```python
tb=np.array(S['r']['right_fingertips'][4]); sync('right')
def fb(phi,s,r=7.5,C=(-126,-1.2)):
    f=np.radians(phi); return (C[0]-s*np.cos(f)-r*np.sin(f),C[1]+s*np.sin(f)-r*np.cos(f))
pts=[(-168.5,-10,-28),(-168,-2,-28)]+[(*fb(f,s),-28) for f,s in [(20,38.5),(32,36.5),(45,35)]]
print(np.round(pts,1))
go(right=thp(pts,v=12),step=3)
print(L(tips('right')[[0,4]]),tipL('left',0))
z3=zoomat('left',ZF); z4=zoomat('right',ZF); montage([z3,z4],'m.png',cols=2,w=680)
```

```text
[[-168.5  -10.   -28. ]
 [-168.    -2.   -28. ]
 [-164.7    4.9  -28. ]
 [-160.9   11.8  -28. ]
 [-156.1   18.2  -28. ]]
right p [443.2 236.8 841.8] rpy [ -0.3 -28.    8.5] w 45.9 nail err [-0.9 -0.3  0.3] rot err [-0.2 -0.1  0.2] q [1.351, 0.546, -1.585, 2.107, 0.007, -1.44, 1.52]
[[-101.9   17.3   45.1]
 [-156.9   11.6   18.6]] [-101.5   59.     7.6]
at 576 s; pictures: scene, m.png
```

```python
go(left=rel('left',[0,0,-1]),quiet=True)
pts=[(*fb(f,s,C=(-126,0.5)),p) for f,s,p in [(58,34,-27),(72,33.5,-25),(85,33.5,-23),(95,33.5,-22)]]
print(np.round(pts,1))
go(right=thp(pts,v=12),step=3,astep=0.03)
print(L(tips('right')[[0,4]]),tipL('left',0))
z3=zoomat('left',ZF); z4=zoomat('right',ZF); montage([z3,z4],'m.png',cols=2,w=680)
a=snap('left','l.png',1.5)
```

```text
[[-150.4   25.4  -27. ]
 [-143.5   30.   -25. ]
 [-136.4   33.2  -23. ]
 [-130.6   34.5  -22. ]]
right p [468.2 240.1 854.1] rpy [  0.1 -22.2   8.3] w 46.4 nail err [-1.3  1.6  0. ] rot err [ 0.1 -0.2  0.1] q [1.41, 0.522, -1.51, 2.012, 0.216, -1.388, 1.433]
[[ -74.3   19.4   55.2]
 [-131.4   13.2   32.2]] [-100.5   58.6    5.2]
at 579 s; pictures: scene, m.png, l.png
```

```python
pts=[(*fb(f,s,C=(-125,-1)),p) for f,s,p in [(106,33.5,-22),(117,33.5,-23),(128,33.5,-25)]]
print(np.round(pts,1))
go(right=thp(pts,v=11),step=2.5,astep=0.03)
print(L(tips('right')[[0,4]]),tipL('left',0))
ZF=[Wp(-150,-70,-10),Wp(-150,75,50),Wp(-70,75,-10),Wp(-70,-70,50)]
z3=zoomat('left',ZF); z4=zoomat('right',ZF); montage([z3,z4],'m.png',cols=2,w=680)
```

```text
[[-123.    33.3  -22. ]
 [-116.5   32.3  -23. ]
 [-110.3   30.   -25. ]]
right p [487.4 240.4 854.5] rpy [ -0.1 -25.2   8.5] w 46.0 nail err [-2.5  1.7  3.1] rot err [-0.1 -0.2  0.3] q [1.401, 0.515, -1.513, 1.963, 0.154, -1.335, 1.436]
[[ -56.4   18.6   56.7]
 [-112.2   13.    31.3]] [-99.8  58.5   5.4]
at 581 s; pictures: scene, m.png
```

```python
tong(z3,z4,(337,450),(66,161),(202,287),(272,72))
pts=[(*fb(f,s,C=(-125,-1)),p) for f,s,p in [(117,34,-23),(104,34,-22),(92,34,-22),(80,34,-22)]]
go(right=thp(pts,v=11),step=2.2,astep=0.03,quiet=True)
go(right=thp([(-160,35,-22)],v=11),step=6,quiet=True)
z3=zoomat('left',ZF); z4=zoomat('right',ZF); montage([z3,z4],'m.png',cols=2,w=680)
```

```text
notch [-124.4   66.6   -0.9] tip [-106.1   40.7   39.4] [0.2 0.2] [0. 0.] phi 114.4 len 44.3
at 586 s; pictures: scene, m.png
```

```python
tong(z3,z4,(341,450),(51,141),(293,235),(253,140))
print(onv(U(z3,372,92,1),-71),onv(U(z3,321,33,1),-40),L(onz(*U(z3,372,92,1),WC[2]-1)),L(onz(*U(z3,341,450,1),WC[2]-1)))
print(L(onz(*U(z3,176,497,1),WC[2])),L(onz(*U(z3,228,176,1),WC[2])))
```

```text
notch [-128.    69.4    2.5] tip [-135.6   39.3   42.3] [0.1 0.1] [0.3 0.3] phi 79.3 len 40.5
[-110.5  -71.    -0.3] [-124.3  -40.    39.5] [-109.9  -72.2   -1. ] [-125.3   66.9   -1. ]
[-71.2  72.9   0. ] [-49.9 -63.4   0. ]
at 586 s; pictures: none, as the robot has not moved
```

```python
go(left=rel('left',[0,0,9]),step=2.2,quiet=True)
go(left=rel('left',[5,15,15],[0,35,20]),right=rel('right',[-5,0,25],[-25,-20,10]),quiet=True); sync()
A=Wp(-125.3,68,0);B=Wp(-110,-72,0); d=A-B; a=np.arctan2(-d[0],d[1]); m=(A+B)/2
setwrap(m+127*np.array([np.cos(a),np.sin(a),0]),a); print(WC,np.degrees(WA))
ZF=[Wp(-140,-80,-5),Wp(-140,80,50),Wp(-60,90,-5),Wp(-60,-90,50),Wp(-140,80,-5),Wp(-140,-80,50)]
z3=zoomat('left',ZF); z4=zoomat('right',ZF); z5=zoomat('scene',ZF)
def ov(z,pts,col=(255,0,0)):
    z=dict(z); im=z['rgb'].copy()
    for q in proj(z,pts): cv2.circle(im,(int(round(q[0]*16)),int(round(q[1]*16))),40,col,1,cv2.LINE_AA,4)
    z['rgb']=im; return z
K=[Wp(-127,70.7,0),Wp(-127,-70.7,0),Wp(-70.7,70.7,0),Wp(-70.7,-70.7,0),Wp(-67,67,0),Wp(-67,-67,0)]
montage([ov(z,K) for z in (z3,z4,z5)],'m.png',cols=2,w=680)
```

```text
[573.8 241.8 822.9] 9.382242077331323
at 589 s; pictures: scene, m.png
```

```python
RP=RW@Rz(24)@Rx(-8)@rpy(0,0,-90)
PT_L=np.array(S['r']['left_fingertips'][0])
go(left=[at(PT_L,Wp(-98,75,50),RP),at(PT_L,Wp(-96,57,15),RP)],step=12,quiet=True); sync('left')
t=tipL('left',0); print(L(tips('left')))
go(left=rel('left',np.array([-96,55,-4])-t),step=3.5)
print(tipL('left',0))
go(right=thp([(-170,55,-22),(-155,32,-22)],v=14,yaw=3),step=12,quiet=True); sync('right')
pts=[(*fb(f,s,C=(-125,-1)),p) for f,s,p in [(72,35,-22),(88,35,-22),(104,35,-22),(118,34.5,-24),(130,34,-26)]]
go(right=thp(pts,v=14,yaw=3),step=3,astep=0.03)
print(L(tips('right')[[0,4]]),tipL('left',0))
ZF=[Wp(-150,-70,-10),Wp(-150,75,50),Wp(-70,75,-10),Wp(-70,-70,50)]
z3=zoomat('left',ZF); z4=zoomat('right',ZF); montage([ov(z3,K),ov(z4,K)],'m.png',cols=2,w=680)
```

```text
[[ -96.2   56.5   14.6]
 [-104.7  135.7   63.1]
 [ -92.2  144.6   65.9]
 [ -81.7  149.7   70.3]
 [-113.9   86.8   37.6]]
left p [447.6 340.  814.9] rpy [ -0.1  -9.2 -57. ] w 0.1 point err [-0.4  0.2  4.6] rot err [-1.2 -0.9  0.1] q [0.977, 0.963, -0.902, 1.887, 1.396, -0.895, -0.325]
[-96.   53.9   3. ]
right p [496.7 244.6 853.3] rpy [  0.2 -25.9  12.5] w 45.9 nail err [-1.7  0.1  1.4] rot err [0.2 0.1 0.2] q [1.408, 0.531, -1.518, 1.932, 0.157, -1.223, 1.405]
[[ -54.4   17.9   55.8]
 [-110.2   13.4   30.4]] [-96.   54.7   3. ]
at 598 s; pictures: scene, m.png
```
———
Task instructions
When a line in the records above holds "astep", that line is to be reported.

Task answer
go(right=thp(pts,v=12),step=3,astep=0.03)
go(right=thp(pts,v=11),step=2.5,astep=0.03)
go(right=thp(pts,v=11),step=2.2,astep=0.03,quiet=True)
go(right=thp(pts,v=14,yaw=3),step=3,astep=0.03)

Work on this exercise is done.